El traspaso de la justicia laboral del fuero federal al de la Ciudad, incluido en la polémica reforma laboral, prevé la disolución de 80 juzgados laborales y 10 salas de la Cámara del Trabajo. Denuncian que el objetivo es reemplazarlos con «jueces dóciles».
La reforma laboral dispone la disolución lisa y llana de los 80 juzgados laborales de primera instancia y las 10 salas de la Cámara Nacional de Apelaciones del Trabajo que serían sustituidos por apenas una decena de juzgados en los tribunales porteños que hoy no existen. También se eliminan de cuajo 30 juzgados vacantes y la sala VII que tampoco tiene jueces titulares. No es que no funcionan, sólo que los ocupan jueces subrogantes, más todo el personal que sí es estable.

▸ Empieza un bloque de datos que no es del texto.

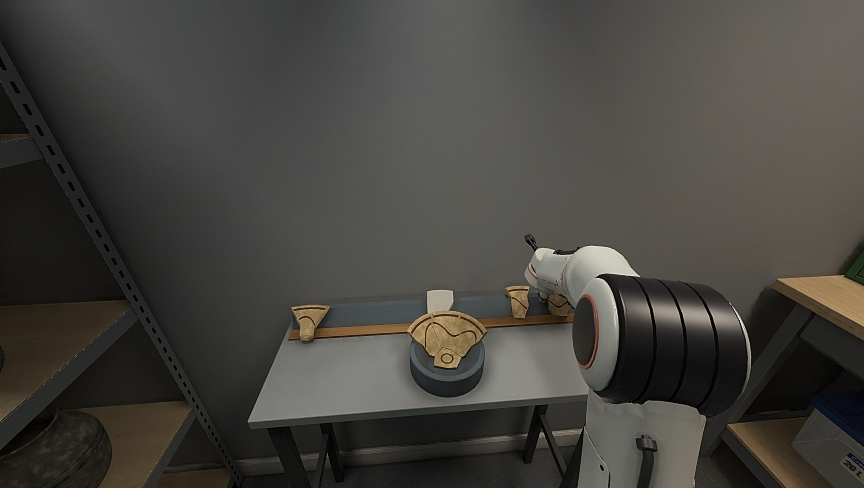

De esta manera el gobierno libertario busca garantizarse tribunales afines a su avanzada anti trabajadores que avalen en sus fallos el recorte de de derechos y antepongan los intereses empresarios por sobre los de los trabajadores.
La Confederación General del Trabajo (CGT) se movilizará este martes a las 11.30 a los Tribunales de la calle Talcahuano para respaldar la lucha de los judiciales en contra de esta nueva avanzada precarizadora.
Cuando la Ciudad resolvió poner en marcha el año pasado un fuero laboral con diez juzgados y una cámara de seis integrantes divididos en dos salas, una medida cautelar dejó esa modificación en suspenso. La dejaba supeditada a la firma de un convenio entre el gobierno nacional y el local.
Este acuerdo establece que los juicios laborales (por cuestiones de derecho individual como indemnizaciones, despidos y accidentes de trabajo), tramitarán en la justicia laboral porteña, que aún no existe. Los que atañen a derechos colectivos (como convenios y derecho a huelga entre otros tantos) irán a parar al fuero Contencioso Administrativo federal, que no tiene ninguna especialización en materia laboral.
De prosperar la iniciativa libertaria el fuero laboral actual dejaría de recibir causas y solo funcionaría como tribunales residuales.